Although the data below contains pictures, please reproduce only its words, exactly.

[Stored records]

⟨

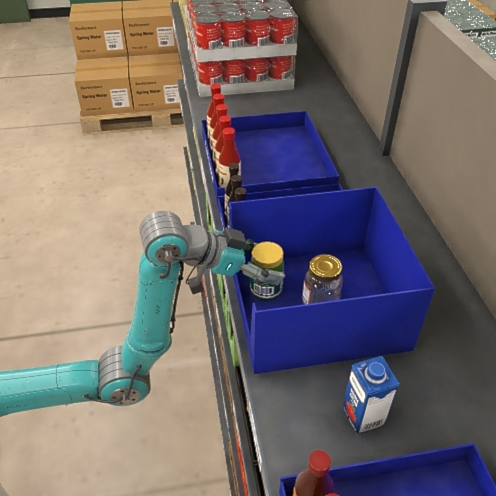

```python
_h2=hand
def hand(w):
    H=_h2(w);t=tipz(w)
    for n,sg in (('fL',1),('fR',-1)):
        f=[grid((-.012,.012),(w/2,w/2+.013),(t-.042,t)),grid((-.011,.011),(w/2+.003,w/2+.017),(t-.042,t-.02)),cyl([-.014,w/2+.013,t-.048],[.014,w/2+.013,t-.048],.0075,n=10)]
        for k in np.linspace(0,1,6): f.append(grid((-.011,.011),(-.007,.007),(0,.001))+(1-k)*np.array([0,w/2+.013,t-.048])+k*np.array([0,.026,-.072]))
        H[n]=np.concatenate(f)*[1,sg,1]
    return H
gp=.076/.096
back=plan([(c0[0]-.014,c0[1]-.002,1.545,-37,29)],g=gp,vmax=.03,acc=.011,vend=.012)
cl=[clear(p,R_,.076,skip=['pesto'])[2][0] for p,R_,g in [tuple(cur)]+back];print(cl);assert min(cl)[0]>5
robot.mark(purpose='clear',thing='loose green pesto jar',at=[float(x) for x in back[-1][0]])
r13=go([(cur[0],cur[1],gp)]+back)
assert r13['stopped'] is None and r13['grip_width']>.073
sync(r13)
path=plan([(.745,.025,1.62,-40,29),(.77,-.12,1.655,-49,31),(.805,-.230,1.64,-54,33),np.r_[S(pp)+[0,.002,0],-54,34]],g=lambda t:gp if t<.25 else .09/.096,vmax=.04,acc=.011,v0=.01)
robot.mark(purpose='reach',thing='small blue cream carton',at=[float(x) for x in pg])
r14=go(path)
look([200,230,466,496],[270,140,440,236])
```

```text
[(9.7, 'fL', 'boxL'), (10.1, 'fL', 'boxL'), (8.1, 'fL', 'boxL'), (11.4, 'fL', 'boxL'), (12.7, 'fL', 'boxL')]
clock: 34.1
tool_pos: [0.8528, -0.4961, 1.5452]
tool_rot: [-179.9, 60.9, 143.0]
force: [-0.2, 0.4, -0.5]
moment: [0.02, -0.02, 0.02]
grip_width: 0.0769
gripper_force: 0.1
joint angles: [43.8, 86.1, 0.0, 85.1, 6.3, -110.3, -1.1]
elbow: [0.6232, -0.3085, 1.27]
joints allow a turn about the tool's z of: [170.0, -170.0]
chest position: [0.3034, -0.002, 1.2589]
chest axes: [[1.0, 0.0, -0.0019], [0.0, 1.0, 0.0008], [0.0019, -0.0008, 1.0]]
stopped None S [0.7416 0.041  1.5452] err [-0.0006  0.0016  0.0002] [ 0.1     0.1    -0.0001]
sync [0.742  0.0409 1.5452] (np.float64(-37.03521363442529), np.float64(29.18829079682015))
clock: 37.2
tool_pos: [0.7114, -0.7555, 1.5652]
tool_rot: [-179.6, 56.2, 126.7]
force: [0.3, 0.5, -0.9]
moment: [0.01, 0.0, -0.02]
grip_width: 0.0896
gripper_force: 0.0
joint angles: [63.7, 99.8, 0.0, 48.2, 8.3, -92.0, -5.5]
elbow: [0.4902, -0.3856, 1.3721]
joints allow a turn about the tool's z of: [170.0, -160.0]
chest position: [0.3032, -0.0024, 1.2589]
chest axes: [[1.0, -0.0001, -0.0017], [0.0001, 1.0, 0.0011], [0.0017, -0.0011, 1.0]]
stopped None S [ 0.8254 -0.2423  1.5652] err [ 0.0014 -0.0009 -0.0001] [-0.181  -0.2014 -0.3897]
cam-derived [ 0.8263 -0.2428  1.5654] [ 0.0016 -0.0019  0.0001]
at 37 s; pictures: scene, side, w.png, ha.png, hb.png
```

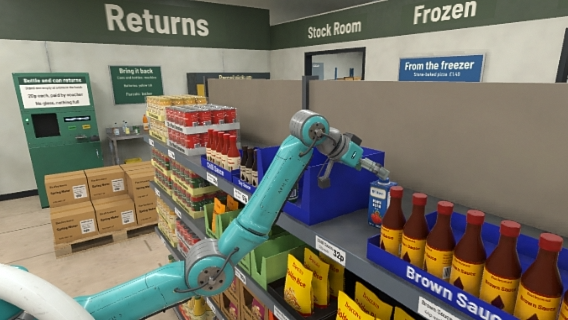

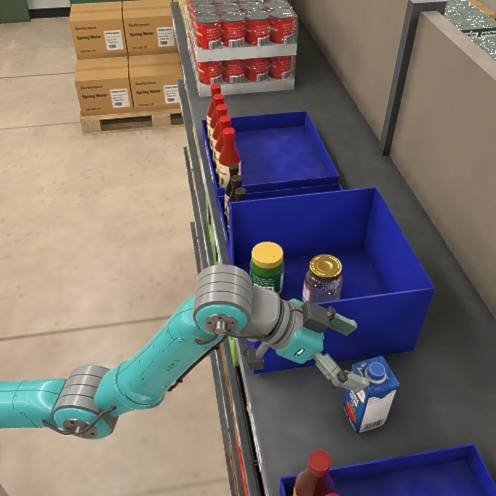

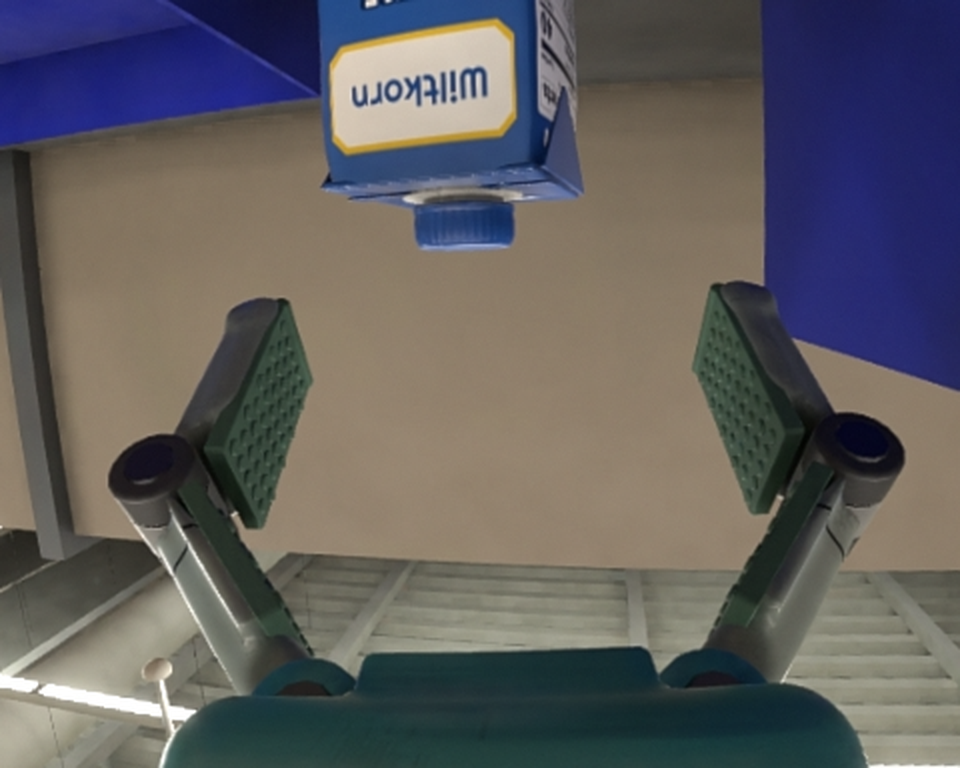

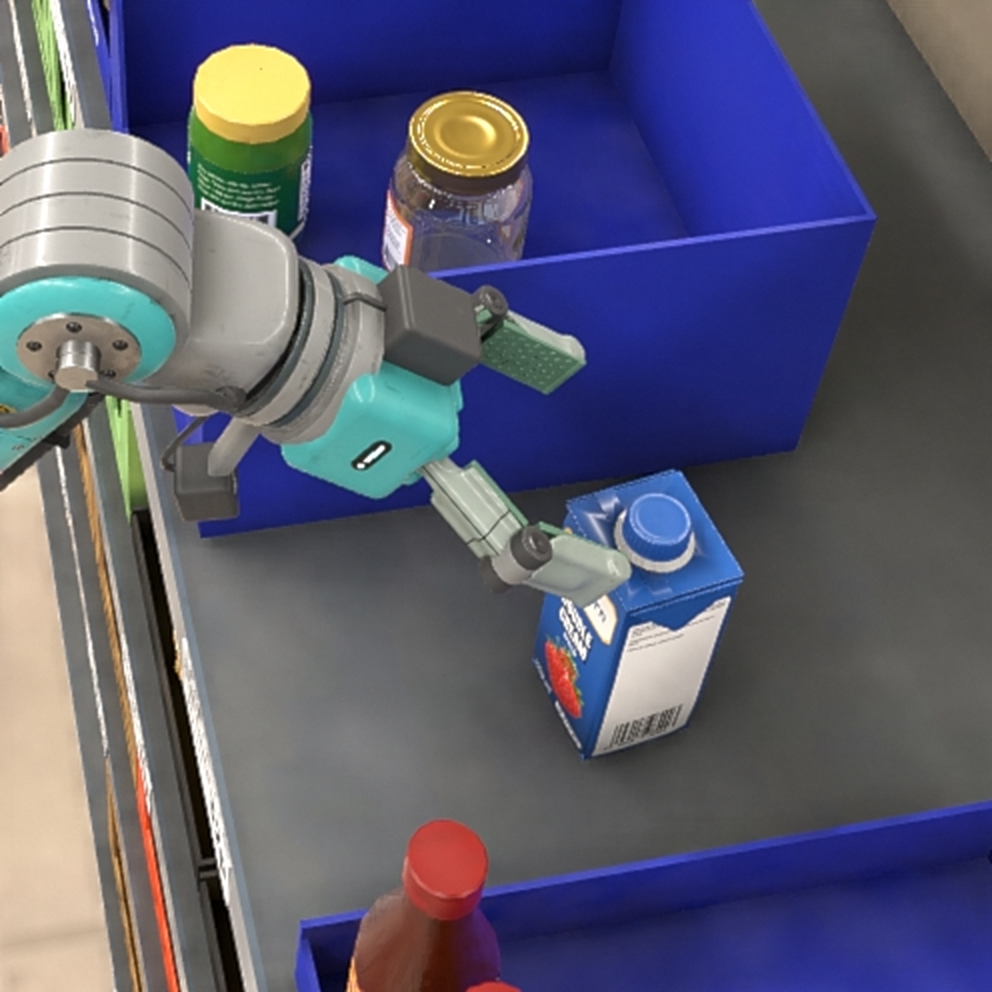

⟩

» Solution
```python
_h2=hand
def hand(w):
    H=_h2(w);t=tipz(w)
    for n,sg in (('fL',1),('fR',-1)):
        f=[grid((-.012,.012),(w/2,w/2+.013),(t-.042,t)),grid((-.011,.011),(w/2+.003,w/2+.017),(t-.042,t-.02)),cyl([-.014,w/2+.013,t-.048],[.014,w/2+.013,t-.048],.0075,n=10)]
        for k in np.linspace(0,1,6): f.append(grid((-.011,.011),(-.007,.007),(0,.001))+(1-k)*np.array([0,w/2+.013,t-.048])+k*np.array([0,.026,-.072]))
        H[n]=np.concatenate(f)*[1,sg,1]
    return H
gp=.076/.096
back=plan([(c0[0]-.014,c0[1]-.002,1.545,-37,29)],g=gp,vmax=.03,acc=.011,vend=.012)
cl=[clear(p,R_,.076,skip=['pesto'])[2][0] for p,R_,g in [tuple(cur)]+back];print(cl);assert min(cl)[0]>5
robot.mark(purpose='clear',thing='loose green pesto jar',at=[float(x) for x in back[-1][0]])
r13=go([(cur[0],cur[1],gp)]+back)
assert r13['stopped'] is None and r13['grip_width']>.073
sync(r13)
path=plan([(.745,.025,1.62,-40,29),(.77,-.12,1.655,-49,31),(.805,-.230,1.64,-54,33),np.r_[S(pp)+[0,.002,0],-54,34]],g=lambda t:gp if t<.25 else .09/.096,vmax=.04,acc=.011,v0=.01)
robot.mark(purpose='reach',thing='small blue cream carton',at=[float(x) for x in pg])
r14=go(path)
look([200,230,466,496],[270,140,440,236])
```

```text
[(9.7, 'fL', 'boxL'), (10.1, 'fL', 'boxL'), (8.1, 'fL', 'boxL'), (11.4, 'fL', 'boxL'), (12.7, 'fL', 'boxL')]
clock: 34.1
tool_pos: [0.8528, -0.4961, 1.5452]
tool_rot: [-179.9, 60.9, 143.0]
force: [-0.2, 0.4, -0.5]
moment: [0.02, -0.02, 0.02]
grip_width: 0.0769
gripper_force: 0.1
joint angles: [43.8, 86.1, 0.0, 85.1, 6.3, -110.3, -1.1]
elbow: [0.6232, -0.3085, 1.27]
joints allow a turn about the tool's z of: [170.0, -170.0]
chest position: [0.3034, -0.002, 1.2589]
chest axes: [[1.0, 0.0, -0.0019], [0.0, 1.0, 0.0008], [0.0019, -0.0008, 1.0]]
stopped None S [0.7416 0.041  1.5452] err [-0.0006  0.0016  0.0002] [ 0.1     0.1    -0.0001]
sync [0.742  0.0409 1.5452] (np.float64(-37.03521363442529), np.float64(29.18829079682015))
clock: 37.2
tool_pos: [0.7114, -0.7555, 1.5652]
tool_rot: [-179.6, 56.2, 126.7]
force: [0.3, 0.5, -0.9]
moment: [0.01, 0.0, -0.02]
grip_width: 0.0896
gripper_force: 0.0
joint angles: [63.7, 99.8, 0.0, 48.2, 8.3, -92.0, -5.5]
elbow: [0.4902, -0.3856, 1.3721]
joints allow a turn about the tool's z of: [170.0, -160.0]
chest position: [0.3032, -0.0024, 1.2589]
chest axes: [[1.0, -0.0001, -0.0017], [0.0001, 1.0, 0.0011], [0.0017, -0.0011, 1.0]]
stopped None S [ 0.8254 -0.2423  1.5652] err [ 0.0014 -0.0009 -0.0001] [-0.181  -0.2014 -0.3897]
cam-derived [ 0.8263 -0.2428  1.5654] [ 0.0016 -0.0019  0.0001]
at 37 s; pictures: scene, side, w.png, ha.png, hb.png
```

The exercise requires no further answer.